1 Troy Dassler September 18, 2009 at 7:09 pm

I agree, the dragonfly tv folks have done an amazing job with the videos and teacher guides. I liked your question on Tuesday at the NISE Net workshop bringing up the appropriateness of the nano scale in K-12 education. I have been in contact with a few educators about this over the last few years. I have taken the approach (as a first grade teacher) that there are specific skills and concept development that needs to happen when children are developmentally “ready” for higher level understanding of complex ideas.
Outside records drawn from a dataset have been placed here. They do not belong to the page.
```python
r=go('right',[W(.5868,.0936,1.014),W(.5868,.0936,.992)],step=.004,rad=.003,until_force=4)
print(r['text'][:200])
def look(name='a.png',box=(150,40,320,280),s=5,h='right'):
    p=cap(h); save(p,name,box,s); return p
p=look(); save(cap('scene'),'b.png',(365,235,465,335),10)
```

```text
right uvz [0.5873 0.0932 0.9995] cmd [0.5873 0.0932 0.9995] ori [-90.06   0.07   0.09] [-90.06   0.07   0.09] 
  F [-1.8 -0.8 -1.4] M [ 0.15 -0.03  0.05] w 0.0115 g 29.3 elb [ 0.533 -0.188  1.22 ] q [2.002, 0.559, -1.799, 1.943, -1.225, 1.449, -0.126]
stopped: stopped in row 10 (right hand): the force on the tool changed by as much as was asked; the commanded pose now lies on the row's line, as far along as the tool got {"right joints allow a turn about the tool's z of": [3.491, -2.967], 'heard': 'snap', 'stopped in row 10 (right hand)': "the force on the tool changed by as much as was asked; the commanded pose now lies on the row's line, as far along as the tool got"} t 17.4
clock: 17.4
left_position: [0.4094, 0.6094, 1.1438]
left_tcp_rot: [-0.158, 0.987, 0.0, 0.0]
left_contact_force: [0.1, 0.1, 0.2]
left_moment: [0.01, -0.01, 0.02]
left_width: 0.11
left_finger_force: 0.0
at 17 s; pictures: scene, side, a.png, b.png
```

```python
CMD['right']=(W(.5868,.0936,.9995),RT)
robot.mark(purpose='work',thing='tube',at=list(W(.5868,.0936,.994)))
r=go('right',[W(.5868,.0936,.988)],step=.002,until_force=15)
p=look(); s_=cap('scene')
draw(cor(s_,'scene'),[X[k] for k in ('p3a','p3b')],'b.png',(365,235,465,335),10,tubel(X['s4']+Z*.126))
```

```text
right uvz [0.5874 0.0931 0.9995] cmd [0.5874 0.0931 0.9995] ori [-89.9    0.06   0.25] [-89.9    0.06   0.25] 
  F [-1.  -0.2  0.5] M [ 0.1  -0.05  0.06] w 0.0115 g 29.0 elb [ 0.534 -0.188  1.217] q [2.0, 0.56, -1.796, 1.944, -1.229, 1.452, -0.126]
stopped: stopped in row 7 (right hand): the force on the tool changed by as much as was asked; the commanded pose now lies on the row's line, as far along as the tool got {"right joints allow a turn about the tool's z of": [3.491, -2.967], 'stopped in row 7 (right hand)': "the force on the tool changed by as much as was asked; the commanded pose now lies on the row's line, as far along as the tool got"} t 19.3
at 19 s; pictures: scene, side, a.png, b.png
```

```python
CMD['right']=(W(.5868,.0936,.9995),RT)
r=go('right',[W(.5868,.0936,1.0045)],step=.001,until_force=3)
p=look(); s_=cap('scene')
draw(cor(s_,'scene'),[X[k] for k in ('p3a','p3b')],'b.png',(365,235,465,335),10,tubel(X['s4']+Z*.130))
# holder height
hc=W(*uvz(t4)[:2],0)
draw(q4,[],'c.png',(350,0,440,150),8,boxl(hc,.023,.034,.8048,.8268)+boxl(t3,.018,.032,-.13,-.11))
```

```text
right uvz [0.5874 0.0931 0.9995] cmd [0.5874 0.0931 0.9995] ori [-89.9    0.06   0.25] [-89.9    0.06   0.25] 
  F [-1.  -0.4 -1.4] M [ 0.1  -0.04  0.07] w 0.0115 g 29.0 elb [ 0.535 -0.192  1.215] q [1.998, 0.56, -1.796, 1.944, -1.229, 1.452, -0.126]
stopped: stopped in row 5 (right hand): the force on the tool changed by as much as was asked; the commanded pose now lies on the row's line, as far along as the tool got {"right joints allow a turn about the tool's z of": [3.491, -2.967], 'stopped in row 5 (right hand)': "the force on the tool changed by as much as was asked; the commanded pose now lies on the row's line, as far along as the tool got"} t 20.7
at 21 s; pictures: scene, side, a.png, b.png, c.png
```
I see that my role is to assure that students have the knowledge necessary to advance to the next level. (See AAAS atlas maps) I really wish there were more studies of child understanding of scale.

The other obstacle that we have is that children are learning about the nano scale on the street. They are learning a lot of misinformation about nanotechnology. Comic books, cartoons, video games are all talking about nanobots and grey goo that envelops the world on a very macro scale. As an educator, it is a lot easier to teach about new technology than it is to undo years of misinformation and fiction. So, I have been debating with educators about the appropriateness of introducing the nanoscale at an earlier age than would be developmentally appropriate.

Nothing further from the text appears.